Have you considered watching "The Matrix"?

I think they're right. Pat Mills may be the way forward. Why not try his excellent series "Finn"?
 
 
EvskiG
19:38 / 22.09.04
You really want your mind blown?

Really?

Renee French, Marbles in My Underpants.

Jim Woodring, The Book of Jim.

Mike Diana, The Worst of Boiled Angel.

Renee French's work is very, very disturbing. Jim Woodring's work is dreamy and bizarre. And Mike Diana's work is almost certainly illegal where you live. Really.
 
 
sleazenation
20:28 / 22.09.04
Have you considered watching "The Matrix"?

And The Matrix Warrior?
 
 
Solitaire Rose as Tom Servo
20:37 / 22.09.04
The first "Yummy Fur" GN is still the most disturbing thing I have ever read. There is literally no way to describe it other than it reads like a VERY sick dream of the late 80's. I just wish it would have gotten finsihed.
 
 
Mr Tricks
20:47 / 22.09.04
...anything by Joe Sacco!
 
 
---
21:02 / 22.09.04
Thanks again, i can't even imagine the person i'd be if i actually got around to reading all of these, but i'll try and track down whatever i can.
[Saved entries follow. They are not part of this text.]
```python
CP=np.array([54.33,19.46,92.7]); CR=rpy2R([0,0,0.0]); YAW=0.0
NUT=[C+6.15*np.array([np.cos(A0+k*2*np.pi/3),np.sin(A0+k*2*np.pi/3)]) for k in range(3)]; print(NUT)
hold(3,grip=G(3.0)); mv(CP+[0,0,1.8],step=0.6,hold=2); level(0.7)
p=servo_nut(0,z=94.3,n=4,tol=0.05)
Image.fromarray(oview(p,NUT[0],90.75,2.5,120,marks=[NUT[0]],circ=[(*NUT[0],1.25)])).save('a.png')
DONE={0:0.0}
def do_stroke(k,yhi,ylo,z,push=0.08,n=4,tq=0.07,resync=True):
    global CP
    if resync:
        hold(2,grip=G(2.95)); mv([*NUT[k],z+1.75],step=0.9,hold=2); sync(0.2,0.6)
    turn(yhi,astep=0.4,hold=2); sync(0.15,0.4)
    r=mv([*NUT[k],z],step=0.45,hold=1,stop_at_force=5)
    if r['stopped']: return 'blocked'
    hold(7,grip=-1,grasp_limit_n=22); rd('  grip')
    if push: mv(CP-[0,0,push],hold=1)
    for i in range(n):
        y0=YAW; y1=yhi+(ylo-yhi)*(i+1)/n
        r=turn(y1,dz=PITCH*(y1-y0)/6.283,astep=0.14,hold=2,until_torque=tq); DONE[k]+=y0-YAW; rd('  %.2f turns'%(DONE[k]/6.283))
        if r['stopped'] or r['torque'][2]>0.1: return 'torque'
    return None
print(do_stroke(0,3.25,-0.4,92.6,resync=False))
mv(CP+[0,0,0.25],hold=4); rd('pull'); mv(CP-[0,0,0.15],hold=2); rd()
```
Did anyone ever tell you people how cool you are?
 
 
XXII:X:II = XXX
03:39 / 23.09.04
The point of contention, as I understand it, may be in what Jack means by "mind-blowing." Plenty of gorefest books have been recommended, but save for the squeamish that's not terribly mindblowing; if you're above the age of consent and read comics it's a good bet you've seen a graphical representation of a human evisceration or twelve. On the other hand, I'd say any work that evokes a sense of gnosis or otherwise existential epiphany is probably fair game. That's the interpretation I ran with. I didn't list my favorites, though there's some overlap, of course. A couple other series/books I think are appropriate:

Paul Auster, Paul Karasik & Dave Mazzuchelli's City of Glass, which has already been disparaged, is likely misunderstood as just an adaptation of Don Quixote into a modern, domestic context. What's overlooked is that Don Quixote is itself a meditation on the boundaries between fiction and reality. City of Glass does it one better by dissolving the visual language of the comic form in a way that supplements the source text into a more synaesthetic experience, at times separating characters from their words while at others making them prisoners of them, sometimes literally. It's a commentary on both the liberating and entrapping powers of language, and what happens to fictional characters after their stories are over.

Someone already mentioned Phil Hester & Mike Huddleston's The Coffin, and I recommend their sophomore collaboration Deep Sleeper, which began publication at Oni and just finished up through Image. Again, fiction begins to intrude into reality, and a man who's practically sleep-walked through life suddenly finds himself very much awake but unable to actually wake up. In this story characters are trapped less by the semantics of their lives and more by their lives themselves. In the end, it asks whether it's better to live so consciously that you attain a sort of Christhood, or to sublimate enough to carry on the business of life.

Carla Speed McNeill's Finder is definitely one of those series that shows up on most of my lists, and for good reason: the art is wonderful, the characters are fully-fleshed, the world it inhabits is both wondrous and "real," and the ideas it plays with are broadly explored. In a recent storyline, a character named Magri White has become something of a human ISP, a virtual world made up of his rich internal fantasy life, that is so vivid that he's become less of a person than corporate property. Then another facet of his personality, an imaginary brother he'd long forgotten, begins dismembering vistors to this world, which does unpleasant damage to their actual neural pathways. Magri is desperate to rediscover who he is as an individual and make his dreams his own again, but forces out of his control put the kibosh on that. In this storyline the main protagonist of the series, Jaeger, is the image of Magri's imaginary brother, a connection to which has not yet been explained, and seeing as McNeill's comics hero is Dave Sim it may not be for quite some time yet.